Massimo Pica Ciamarra



‘Survival through design’ conserva un’attualità eccezionale. In Italia le Edizioni di Comunità diffusero questo libro di Richard Neutra come ‘Progettare per sopravvivere’, titolo efficace ma dal senso appena diverso dall’originale ‘sopravvivere attraverso il progetto’. Il richiamo di Neutra ai veri scopi del progettare precede di poco il periodo in cui
in Europa si consolidano le tesi del quasi leggendario Team X: Architettura e Società / Architettura e Città / Architettura e Sviluppo Sostenibile.
Questi temi sembrano oggi scontati, ma sostenibilità – caposaldo della nostra cultura – cinquant’anni fa era una parola quasi sconosciuta benché fosse forte la tensione verso l’architettura organica, per Zevi ‘diretta a creare l’ambiente per una nuova civiltà democratica’.
Fu la crisi energetica del ’73 ad imporre maggiori attenzioni alle condizioni regionali e locali ed a spingere l’architettura ‘alla ricerca delle informazioni perdute’. Nel 2001 l’UNESCO indica nella diversità culturale il quarto pilastro dello sviluppo sostenibile, accanto alle tre ‘e’ (ecologia, equità, economia) della Commissione Mondiale su Ambiente e Sviluppo che nell’87, per la prima volta, connota di significati attuali il termine ‘sostenibile’.
Nell’ottobre 2002 ho introdotto una tesi radicale, La sostenibilità sostiene l’architettura, rilanciata più volte innestandovi nuove riflessioni ed esperienze. Così avevo preannunciato anche questo contributo ai ‘Paesaggi urbani sostenibili’, ma preferisco riprendere il titolo base del Seminario. A volte i titoli sono sintesi meravigliose: L’architettura oltre la forma è una straordinaria dichiarazione, un forte richiamo al significato ed allo scopo del trasformare, alla finalità del processo
attraverso cui, da sempre, l’uomo modifica l’ambiente naturale per migliorare le condizioni di vita.

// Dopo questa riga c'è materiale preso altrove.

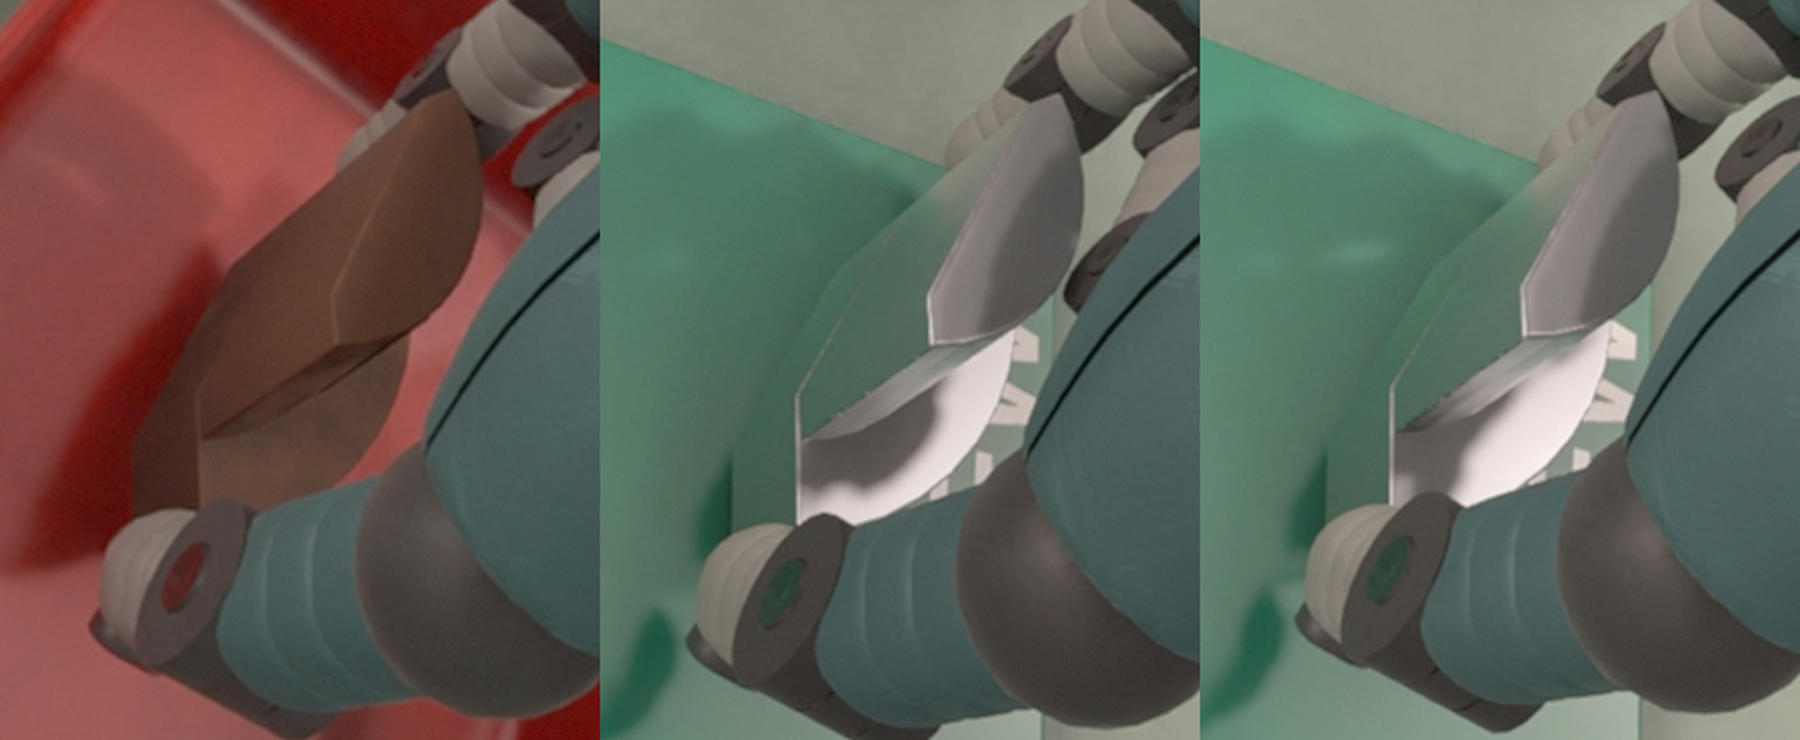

Un tempo i processi di adattamento riguardavano minute aliquote dell’ambiente globale; la presenza umana era modesta: 10.000 anni fa, qualche milione di individui; all’inizio dell’era cristiana, 200 milioni; nell’Europa del tardo medioevo, 50 milioni. La prima ‘frattura’ avviene nel XVIII secolo, poi l’esplosione demografica si impenna nella seconda
metà del XX. Dai 750 milioni della metà dell’800, oggi siamo oltre 6,5 miliardi in un ambiente intriso di stratificazioni prodotte dal susseguirsi di generazioni e civiltà. Nell’area metropolitana dove sono nato, rara in Italia perché continua nell’incremento di popolazione, la superficie urbanizzata per ciascun abitante è oggi 20, forse 25 volte quella di quando ero giovane. I metri quadrati costruiti pro-capite (per abitare ed ogni altra attività) non hanno subito incrementi altrettanto esasperati, ma si sono vistosamente moltiplicati. Oggi nel loro insieme le risposte a nuove condizioni e nuovi stili di vita replicano modelli inadatti ed impropri. A scala globale innumerevoli interventi atomizzati, dimensioni, velocità delle trasformazioni, determinano impatti micidiali più che pericolosi.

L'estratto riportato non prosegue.